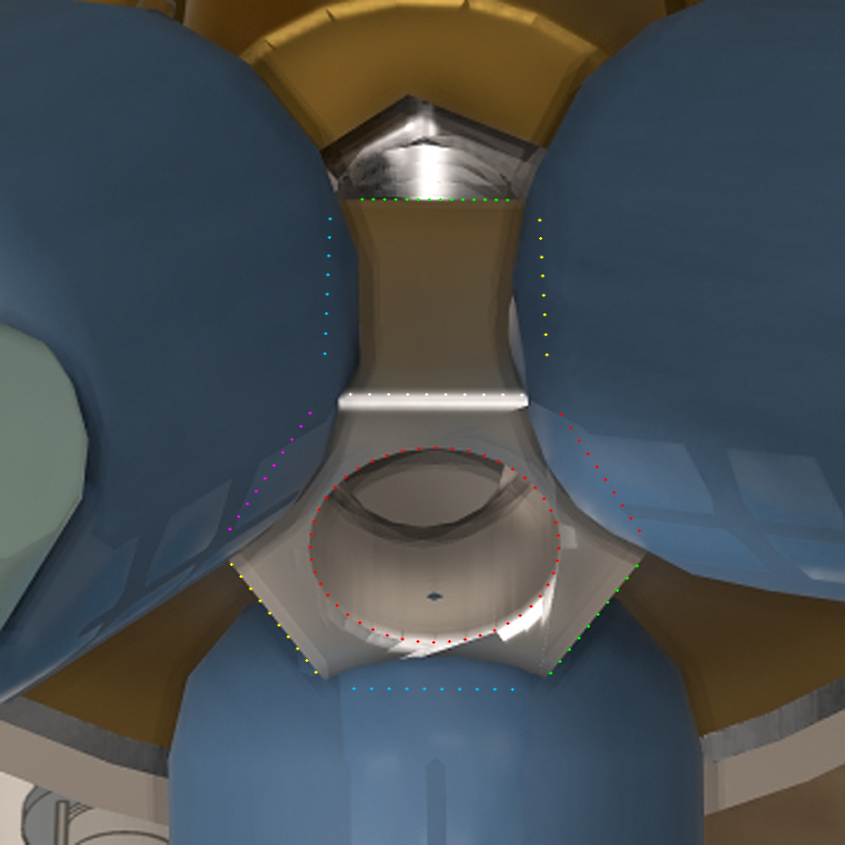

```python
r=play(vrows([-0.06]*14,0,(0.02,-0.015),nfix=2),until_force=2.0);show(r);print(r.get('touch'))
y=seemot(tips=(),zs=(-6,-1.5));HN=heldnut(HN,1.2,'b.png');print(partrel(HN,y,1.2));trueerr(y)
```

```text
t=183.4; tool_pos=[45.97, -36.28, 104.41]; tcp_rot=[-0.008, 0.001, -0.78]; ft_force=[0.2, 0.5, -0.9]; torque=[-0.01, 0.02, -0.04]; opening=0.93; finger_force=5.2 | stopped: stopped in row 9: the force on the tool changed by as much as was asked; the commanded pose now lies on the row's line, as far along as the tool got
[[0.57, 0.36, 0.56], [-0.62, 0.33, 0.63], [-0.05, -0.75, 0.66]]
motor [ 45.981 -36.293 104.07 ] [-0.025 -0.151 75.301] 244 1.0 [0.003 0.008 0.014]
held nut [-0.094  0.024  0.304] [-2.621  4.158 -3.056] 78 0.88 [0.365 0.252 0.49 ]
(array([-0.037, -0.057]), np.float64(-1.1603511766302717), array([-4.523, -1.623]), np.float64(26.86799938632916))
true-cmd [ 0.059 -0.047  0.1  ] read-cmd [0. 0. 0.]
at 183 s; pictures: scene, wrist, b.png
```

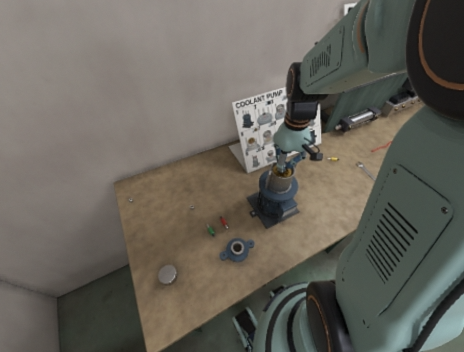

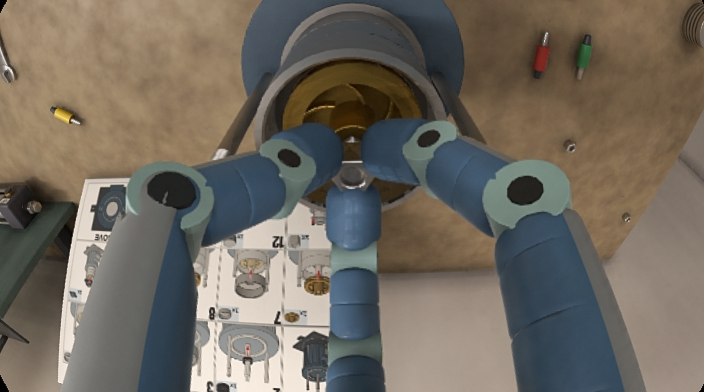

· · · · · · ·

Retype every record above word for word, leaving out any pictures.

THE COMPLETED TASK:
```python
r=play(vrows([-0.06]*14,0,(0.02,-0.015),nfix=2),until_force=2.0);show(r);print(r.get('touch'))
y=seemot(tips=(),zs=(-6,-1.5));HN=heldnut(HN,1.2,'b.png');print(partrel(HN,y,1.2));trueerr(y)
```

```text
t=183.4; tool_pos=[45.97, -36.28, 104.41]; tcp_rot=[-0.008, 0.001, -0.78]; ft_force=[0.2, 0.5, -0.9]; torque=[-0.01, 0.02, -0.04]; opening=0.93; finger_force=5.2 | stopped: stopped in row 9: the force on the tool changed by as much as was asked; the commanded pose now lies on the row's line, as far along as the tool got
[[0.57, 0.36, 0.56], [-0.62, 0.33, 0.63], [-0.05, -0.75, 0.66]]
motor [ 45.981 -36.293 104.07 ] [-0.025 -0.151 75.301] 244 1.0 [0.003 0.008 0.014]
held nut [-0.094  0.024  0.304] [-2.621  4.158 -3.056] 78 0.88 [0.365 0.252 0.49 ]
(array([-0.037, -0.057]), np.float64(-1.1603511766302717), array([-4.523, -1.623]), np.float64(26.86799938632916))
true-cmd [ 0.059 -0.047  0.1  ] read-cmd [0. 0. 0.]
at 183 s; pictures: scene, wrist, b.png
```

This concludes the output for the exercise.